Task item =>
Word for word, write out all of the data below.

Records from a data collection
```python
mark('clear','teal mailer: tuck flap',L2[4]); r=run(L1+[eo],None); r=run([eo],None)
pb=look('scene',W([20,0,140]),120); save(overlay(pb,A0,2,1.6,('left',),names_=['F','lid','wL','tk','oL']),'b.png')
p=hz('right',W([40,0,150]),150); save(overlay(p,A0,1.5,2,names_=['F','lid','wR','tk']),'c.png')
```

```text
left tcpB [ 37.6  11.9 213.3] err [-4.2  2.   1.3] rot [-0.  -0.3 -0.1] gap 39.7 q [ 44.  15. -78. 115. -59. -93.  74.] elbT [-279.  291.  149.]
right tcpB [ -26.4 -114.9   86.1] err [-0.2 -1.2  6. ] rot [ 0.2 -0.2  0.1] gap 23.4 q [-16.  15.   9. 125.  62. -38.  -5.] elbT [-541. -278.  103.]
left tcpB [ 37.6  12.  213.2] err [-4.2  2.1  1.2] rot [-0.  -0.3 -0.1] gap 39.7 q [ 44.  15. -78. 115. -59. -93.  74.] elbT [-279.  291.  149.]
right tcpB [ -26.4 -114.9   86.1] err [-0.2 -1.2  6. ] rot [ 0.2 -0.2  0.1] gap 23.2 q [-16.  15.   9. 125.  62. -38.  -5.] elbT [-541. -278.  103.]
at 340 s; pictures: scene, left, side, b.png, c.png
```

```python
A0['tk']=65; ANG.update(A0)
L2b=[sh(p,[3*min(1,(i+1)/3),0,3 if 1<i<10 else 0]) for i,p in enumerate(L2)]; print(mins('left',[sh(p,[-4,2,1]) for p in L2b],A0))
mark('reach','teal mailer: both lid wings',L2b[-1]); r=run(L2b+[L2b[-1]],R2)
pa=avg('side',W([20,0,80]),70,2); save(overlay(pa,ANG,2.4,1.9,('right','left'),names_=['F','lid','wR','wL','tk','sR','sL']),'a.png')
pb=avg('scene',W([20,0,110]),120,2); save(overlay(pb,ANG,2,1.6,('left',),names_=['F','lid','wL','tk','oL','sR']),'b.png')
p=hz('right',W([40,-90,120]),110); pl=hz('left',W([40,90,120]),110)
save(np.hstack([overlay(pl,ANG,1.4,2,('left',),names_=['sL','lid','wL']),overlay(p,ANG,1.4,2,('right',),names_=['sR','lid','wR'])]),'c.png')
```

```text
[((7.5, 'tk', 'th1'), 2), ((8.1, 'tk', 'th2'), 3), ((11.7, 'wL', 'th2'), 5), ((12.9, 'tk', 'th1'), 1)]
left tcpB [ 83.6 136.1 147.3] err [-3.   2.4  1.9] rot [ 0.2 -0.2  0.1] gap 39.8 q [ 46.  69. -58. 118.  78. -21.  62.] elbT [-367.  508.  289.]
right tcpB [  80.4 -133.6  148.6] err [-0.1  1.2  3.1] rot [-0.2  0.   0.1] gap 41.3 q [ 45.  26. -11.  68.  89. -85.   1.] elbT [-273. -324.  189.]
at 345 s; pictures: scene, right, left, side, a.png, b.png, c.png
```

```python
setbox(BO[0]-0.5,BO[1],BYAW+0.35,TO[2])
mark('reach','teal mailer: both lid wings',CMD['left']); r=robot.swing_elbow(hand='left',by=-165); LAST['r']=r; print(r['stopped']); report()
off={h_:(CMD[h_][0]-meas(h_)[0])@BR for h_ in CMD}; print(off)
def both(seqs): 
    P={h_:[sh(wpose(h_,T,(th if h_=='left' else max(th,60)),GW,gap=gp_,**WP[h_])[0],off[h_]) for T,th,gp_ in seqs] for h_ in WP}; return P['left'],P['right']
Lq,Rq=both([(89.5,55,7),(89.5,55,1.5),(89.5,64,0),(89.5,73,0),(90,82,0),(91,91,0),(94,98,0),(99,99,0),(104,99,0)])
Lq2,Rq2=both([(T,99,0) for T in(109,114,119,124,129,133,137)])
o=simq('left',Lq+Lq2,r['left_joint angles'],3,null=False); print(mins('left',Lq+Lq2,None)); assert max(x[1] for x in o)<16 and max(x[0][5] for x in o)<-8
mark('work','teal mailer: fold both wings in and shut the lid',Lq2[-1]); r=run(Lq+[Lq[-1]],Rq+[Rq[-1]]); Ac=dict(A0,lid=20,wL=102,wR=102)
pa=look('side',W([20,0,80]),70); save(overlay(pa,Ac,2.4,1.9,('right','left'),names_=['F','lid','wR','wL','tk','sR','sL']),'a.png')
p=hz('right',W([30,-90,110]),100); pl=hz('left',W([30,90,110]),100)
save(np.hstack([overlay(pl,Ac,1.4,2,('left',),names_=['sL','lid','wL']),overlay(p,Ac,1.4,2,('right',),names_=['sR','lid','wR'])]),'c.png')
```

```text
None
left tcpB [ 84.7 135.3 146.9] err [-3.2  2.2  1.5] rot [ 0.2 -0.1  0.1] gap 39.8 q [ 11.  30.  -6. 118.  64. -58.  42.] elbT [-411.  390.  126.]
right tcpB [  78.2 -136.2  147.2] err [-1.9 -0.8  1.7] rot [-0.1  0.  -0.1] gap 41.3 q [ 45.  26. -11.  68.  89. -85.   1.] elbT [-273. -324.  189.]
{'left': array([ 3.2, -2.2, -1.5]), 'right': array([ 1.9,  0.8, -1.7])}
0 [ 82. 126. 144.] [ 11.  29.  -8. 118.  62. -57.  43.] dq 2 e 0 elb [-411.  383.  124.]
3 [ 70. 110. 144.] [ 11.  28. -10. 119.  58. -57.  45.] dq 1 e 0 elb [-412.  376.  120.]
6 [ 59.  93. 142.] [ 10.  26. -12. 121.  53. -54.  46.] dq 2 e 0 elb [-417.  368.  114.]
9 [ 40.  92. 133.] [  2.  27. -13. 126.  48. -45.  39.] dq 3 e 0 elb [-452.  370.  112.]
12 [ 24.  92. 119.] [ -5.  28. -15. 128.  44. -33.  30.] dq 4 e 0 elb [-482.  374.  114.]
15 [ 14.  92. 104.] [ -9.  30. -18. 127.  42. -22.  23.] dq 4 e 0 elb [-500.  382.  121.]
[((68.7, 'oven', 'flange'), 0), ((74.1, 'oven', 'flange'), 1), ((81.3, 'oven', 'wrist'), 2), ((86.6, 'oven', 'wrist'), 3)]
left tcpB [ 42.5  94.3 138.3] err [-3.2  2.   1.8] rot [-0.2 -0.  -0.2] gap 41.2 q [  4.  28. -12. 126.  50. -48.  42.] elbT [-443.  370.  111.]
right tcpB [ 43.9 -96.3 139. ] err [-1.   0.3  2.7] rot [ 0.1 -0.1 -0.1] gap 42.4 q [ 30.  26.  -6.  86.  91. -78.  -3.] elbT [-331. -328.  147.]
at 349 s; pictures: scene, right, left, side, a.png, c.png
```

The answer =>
```python
mark('clear','teal mailer: tuck flap',L2[4]); r=run(L1+[eo],None); r=run([eo],None)
pb=look('scene',W([20,0,140]),120); save(overlay(pb,A0,2,1.6,('left',),names_=['F','lid','wL','tk','oL']),'b.png')
p=hz('right',W([40,0,150]),150); save(overlay(p,A0,1.5,2,names_=['F','lid','wR','tk']),'c.png')
```

```text
left tcpB [ 37.6  11.9 213.3] err [-4.2  2.   1.3] rot [-0.  -0.3 -0.1] gap 39.7 q [ 44.  15. -78. 115. -59. -93.  74.] elbT [-279.  291.  149.]
right tcpB [ -26.4 -114.9   86.1] err [-0.2 -1.2  6. ] rot [ 0.2 -0.2  0.1] gap 23.4 q [-16.  15.   9. 125.  62. -38.  -5.] elbT [-541. -278.  103.]
left tcpB [ 37.6  12.  213.2] err [-4.2  2.1  1.2] rot [-0.  -0.3 -0.1] gap 39.7 q [ 44.  15. -78. 115. -59. -93.  74.] elbT [-279.  291.  149.]
right tcpB [ -26.4 -114.9   86.1] err [-0.2 -1.2  6. ] rot [ 0.2 -0.2  0.1] gap 23.2 q [-16.  15.   9. 125.  62. -38.  -5.] elbT [-541. -278.  103.]
at 340 s; pictures: scene, left, side, b.png, c.png
```

```python
A0['tk']=65; ANG.update(A0)
L2b=[sh(p,[3*min(1,(i+1)/3),0,3 if 1<i<10 else 0]) for i,p in enumerate(L2)]; print(mins('left',[sh(p,[-4,2,1]) for p in L2b],A0))
mark('reach','teal mailer: both lid wings',L2b[-1]); r=run(L2b+[L2b[-1]],R2)
pa=avg('side',W([20,0,80]),70,2); save(overlay(pa,ANG,2.4,1.9,('right','left'),names_=['F','lid','wR','wL','tk','sR','sL']),'a.png')
pb=avg('scene',W([20,0,110]),120,2); save(overlay(pb,ANG,2,1.6,('left',),names_=['F','lid','wL','tk','oL','sR']),'b.png')
p=hz('right',W([40,-90,120]),110); pl=hz('left',W([40,90,120]),110)
save(np.hstack([overlay(pl,ANG,1.4,2,('left',),names_=['sL','lid','wL']),overlay(p,ANG,1.4,2,('right',),names_=['sR','lid','wR'])]),'c.png')
```

```text
[((7.5, 'tk', 'th1'), 2), ((8.1, 'tk', 'th2'), 3), ((11.7, 'wL', 'th2'), 5), ((12.9, 'tk', 'th1'), 1)]
left tcpB [ 83.6 136.1 147.3] err [-3.   2.4  1.9] rot [ 0.2 -0.2  0.1] gap 39.8 q [ 46.  69. -58. 118.  78. -21.  62.] elbT [-367.  508.  289.]
right tcpB [  80.4 -133.6  148.6] err [-0.1  1.2  3.1] rot [-0.2  0.   0.1] gap 41.3 q [ 45.  26. -11.  68.  89. -85.   1.] elbT [-273. -324.  189.]
at 345 s; pictures: scene, right, left, side, a.png, b.png, c.png
```

```python
setbox(BO[0]-0.5,BO[1],BYAW+0.35,TO[2])
mark('reach','teal mailer: both lid wings',CMD['left']); r=robot.swing_elbow(hand='left',by=-165); LAST['r']=r; print(r['stopped']); report()
off={h_:(CMD[h_][0]-meas(h_)[0])@BR for h_ in CMD}; print(off)
def both(seqs): 
    P={h_:[sh(wpose(h_,T,(th if h_=='left' else max(th,60)),GW,gap=gp_,**WP[h_])[0],off[h_]) for T,th,gp_ in seqs] for h_ in WP}; return P['left'],P['right']
Lq,Rq=both([(89.5,55,7),(89.5,55,1.5),(89.5,64,0),(89.5,73,0),(90,82,0),(91,91,0),(94,98,0),(99,99,0),(104,99,0)])
Lq2,Rq2=both([(T,99,0) for T in(109,114,119,124,129,133,137)])
o=simq('left',Lq+Lq2,r['left_joint angles'],3,null=False); print(mins('left',Lq+Lq2,None)); assert max(x[1] for x in o)<16 and max(x[0][5] for x in o)<-8
mark('work','teal mailer: fold both wings in and shut the lid',Lq2[-1]); r=run(Lq+[Lq[-1]],Rq+[Rq[-1]]); Ac=dict(A0,lid=20,wL=102,wR=102)
pa=look('side',W([20,0,80]),70); save(overlay(pa,Ac,2.4,1.9,('right','left'),names_=['F','lid','wR','wL','tk','sR','sL']),'a.png')
p=hz('right',W([30,-90,110]),100); pl=hz('left',W([30,90,110]),100)
save(np.hstack([overlay(pl,Ac,1.4,2,('left',),names_=['sL','lid','wL']),overlay(p,Ac,1.4,2,('right',),names_=['sR','lid','wR'])]),'c.png')
```

```text
None
left tcpB [ 84.7 135.3 146.9] err [-3.2  2.2  1.5] rot [ 0.2 -0.1  0.1] gap 39.8 q [ 11.  30.  -6. 118.  64. -58.  42.] elbT [-411.  390.  126.]
right tcpB [  78.2 -136.2  147.2] err [-1.9 -0.8  1.7] rot [-0.1  0.  -0.1] gap 41.3 q [ 45.  26. -11.  68.  89. -85.   1.] elbT [-273. -324.  189.]
{'left': array([ 3.2, -2.2, -1.5]), 'right': array([ 1.9,  0.8, -1.7])}
0 [ 82. 126. 144.] [ 11.  29.  -8. 118.  62. -57.  43.] dq 2 e 0 elb [-411.  383.  124.]
3 [ 70. 110. 144.] [ 11.  28. -10. 119.  58. -57.  45.] dq 1 e 0 elb [-412.  376.  120.]
6 [ 59.  93. 142.] [ 10.  26. -12. 121.  53. -54.  46.] dq 2 e 0 elb [-417.  368.  114.]
9 [ 40.  92. 133.] [  2.  27. -13. 126.  48. -45.  39.] dq 3 e 0 elb [-452.  370.  112.]
12 [ 24.  92. 119.] [ -5.  28. -15. 128.  44. -33.  30.] dq 4 e 0 elb [-482.  374.  114.]
15 [ 14.  92. 104.] [ -9.  30. -18. 127.  42. -22.  23.] dq 4 e 0 elb [-500.  382.  121.]
[((68.7, 'oven', 'flange'), 0), ((74.1, 'oven', 'flange'), 1), ((81.3, 'oven', 'wrist'), 2), ((86.6, 'oven', 'wrist'), 3)]
left tcpB [ 42.5  94.3 138.3] err [-3.2  2.   1.8] rot [-0.2 -0.  -0.2] gap 41.2 q [  4.  28. -12. 126.  50. -48.  42.] elbT [-443.  370.  111.]
right tcpB [ 43.9 -96.3 139. ] err [-1.   0.3  2.7] rot [ 0.1 -0.1 -0.1] gap 42.4 q [ 30.  26.  -6.  86.  91. -78.  -3.] elbT [-331. -328.  147.]
at 349 s; pictures: scene, right, left, side, a.png, c.png
```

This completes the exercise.